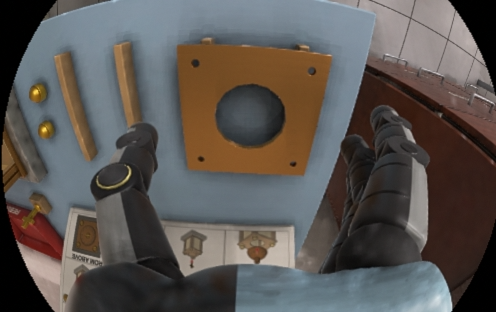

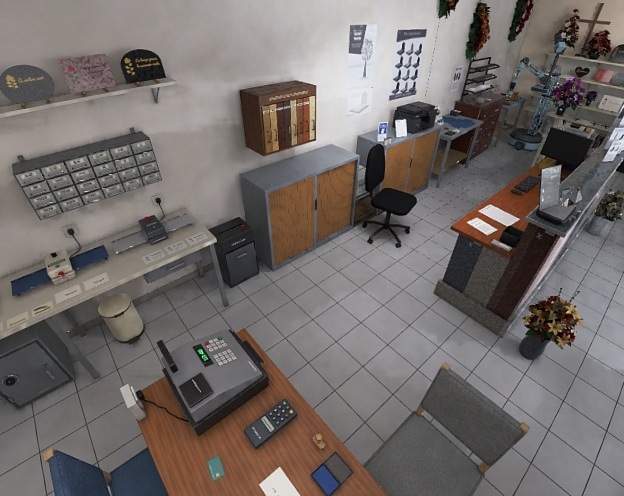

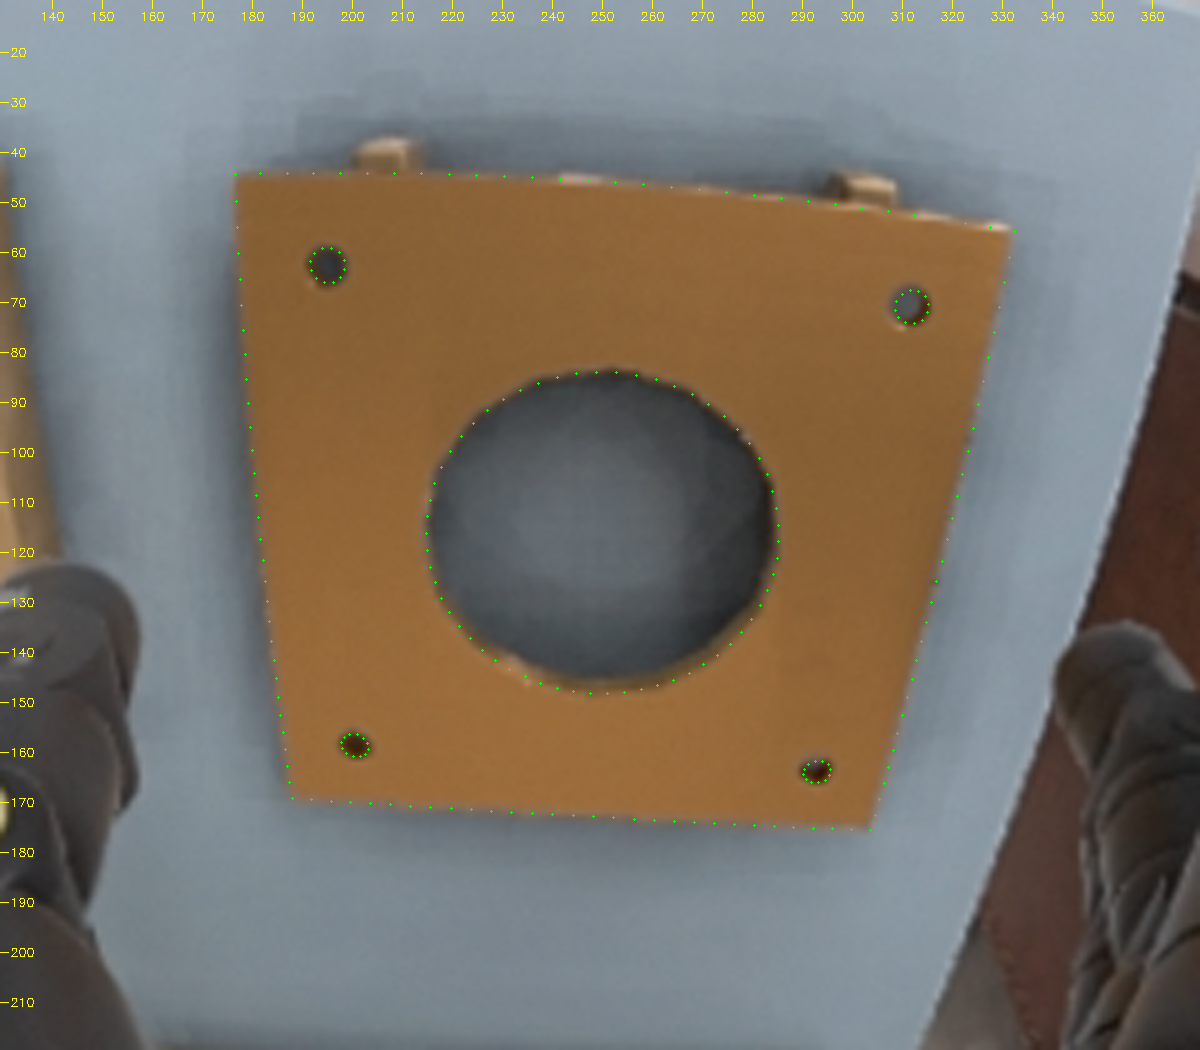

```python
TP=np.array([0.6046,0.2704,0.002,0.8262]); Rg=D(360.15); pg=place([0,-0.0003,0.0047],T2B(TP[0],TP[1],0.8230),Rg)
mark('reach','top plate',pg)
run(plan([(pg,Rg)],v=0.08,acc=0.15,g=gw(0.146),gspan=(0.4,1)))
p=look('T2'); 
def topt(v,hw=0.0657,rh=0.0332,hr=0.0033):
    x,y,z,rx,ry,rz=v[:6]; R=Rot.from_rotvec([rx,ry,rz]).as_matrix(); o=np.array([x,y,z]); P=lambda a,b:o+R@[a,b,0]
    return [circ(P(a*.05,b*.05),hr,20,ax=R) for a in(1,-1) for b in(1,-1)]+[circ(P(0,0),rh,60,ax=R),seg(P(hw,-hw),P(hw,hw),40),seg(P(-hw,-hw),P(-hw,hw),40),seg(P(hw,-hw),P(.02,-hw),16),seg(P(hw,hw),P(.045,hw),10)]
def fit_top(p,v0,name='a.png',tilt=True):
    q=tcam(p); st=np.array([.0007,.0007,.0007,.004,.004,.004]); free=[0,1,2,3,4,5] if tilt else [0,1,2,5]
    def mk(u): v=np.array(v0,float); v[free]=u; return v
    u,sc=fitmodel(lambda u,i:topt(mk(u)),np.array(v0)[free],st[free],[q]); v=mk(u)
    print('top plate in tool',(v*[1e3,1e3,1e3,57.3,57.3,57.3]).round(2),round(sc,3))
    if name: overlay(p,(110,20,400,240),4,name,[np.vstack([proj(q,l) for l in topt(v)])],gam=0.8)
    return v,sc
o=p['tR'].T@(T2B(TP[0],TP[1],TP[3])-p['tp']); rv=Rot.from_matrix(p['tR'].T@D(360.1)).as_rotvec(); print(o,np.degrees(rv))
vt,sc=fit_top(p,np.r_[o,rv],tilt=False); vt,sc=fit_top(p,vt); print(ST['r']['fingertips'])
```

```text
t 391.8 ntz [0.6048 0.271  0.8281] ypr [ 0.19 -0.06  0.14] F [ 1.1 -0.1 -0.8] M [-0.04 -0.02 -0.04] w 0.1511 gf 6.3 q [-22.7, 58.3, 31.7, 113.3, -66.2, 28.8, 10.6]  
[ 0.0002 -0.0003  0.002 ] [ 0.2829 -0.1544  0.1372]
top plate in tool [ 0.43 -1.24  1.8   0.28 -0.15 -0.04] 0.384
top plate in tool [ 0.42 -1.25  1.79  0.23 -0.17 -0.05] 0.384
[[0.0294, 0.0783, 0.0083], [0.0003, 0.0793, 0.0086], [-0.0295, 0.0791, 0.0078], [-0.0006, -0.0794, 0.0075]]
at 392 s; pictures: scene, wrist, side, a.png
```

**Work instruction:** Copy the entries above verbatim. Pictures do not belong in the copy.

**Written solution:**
```python
TP=np.array([0.6046,0.2704,0.002,0.8262]); Rg=D(360.15); pg=place([0,-0.0003,0.0047],T2B(TP[0],TP[1],0.8230),Rg)
mark('reach','top plate',pg)
run(plan([(pg,Rg)],v=0.08,acc=0.15,g=gw(0.146),gspan=(0.4,1)))
p=look('T2'); 
def topt(v,hw=0.0657,rh=0.0332,hr=0.0033):
    x,y,z,rx,ry,rz=v[:6]; R=Rot.from_rotvec([rx,ry,rz]).as_matrix(); o=np.array([x,y,z]); P=lambda a,b:o+R@[a,b,0]
    return [circ(P(a*.05,b*.05),hr,20,ax=R) for a in(1,-1) for b in(1,-1)]+[circ(P(0,0),rh,60,ax=R),seg(P(hw,-hw),P(hw,hw),40),seg(P(-hw,-hw),P(-hw,hw),40),seg(P(hw,-hw),P(.02,-hw),16),seg(P(hw,hw),P(.045,hw),10)]
def fit_top(p,v0,name='a.png',tilt=True):
    q=tcam(p); st=np.array([.0007,.0007,.0007,.004,.004,.004]); free=[0,1,2,3,4,5] if tilt else [0,1,2,5]
    def mk(u): v=np.array(v0,float); v[free]=u; return v
    u,sc=fitmodel(lambda u,i:topt(mk(u)),np.array(v0)[free],st[free],[q]); v=mk(u)
    print('top plate in tool',(v*[1e3,1e3,1e3,57.3,57.3,57.3]).round(2),round(sc,3))
    if name: overlay(p,(110,20,400,240),4,name,[np.vstack([proj(q,l) for l in topt(v)])],gam=0.8)
    return v,sc
o=p['tR'].T@(T2B(TP[0],TP[1],TP[3])-p['tp']); rv=Rot.from_matrix(p['tR'].T@D(360.1)).as_rotvec(); print(o,np.degrees(rv))
vt,sc=fit_top(p,np.r_[o,rv],tilt=False); vt,sc=fit_top(p,vt); print(ST['r']['fingertips'])
```

```text
t 391.8 ntz [0.6048 0.271  0.8281] ypr [ 0.19 -0.06  0.14] F [ 1.1 -0.1 -0.8] M [-0.04 -0.02 -0.04] w 0.1511 gf 6.3 q [-22.7, 58.3, 31.7, 113.3, -66.2, 28.8, 10.6]  
[ 0.0002 -0.0003  0.002 ] [ 0.2829 -0.1544  0.1372]
top plate in tool [ 0.43 -1.24  1.8   0.28 -0.15 -0.04] 0.384
top plate in tool [ 0.42 -1.25  1.79  0.23 -0.17 -0.05] 0.384
[[0.0294, 0.0783, 0.0083], [0.0003, 0.0793, 0.0086], [-0.0295, 0.0791, 0.0078], [-0.0006, -0.0794, 0.0075]]
at 392 s; pictures: scene, wrist, side, a.png
```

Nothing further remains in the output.